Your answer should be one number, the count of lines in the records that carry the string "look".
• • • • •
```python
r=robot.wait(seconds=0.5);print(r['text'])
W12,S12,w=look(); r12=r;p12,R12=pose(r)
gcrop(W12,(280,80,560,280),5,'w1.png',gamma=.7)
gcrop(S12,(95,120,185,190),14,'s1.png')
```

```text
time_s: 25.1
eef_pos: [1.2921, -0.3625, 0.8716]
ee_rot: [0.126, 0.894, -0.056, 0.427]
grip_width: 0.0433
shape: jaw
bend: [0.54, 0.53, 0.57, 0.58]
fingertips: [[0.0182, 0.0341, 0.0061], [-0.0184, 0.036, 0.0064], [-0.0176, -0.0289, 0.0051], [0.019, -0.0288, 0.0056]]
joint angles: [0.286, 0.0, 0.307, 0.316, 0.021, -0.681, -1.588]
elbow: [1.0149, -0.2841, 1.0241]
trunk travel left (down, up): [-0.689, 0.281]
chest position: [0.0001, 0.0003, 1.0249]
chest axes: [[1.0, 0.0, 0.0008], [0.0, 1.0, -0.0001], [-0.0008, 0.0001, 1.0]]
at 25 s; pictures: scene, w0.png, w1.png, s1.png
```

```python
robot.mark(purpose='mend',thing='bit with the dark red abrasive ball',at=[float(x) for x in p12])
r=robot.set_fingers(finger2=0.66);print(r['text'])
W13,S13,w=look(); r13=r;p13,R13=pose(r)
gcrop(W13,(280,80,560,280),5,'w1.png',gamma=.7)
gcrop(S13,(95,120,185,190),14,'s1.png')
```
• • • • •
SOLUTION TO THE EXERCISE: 2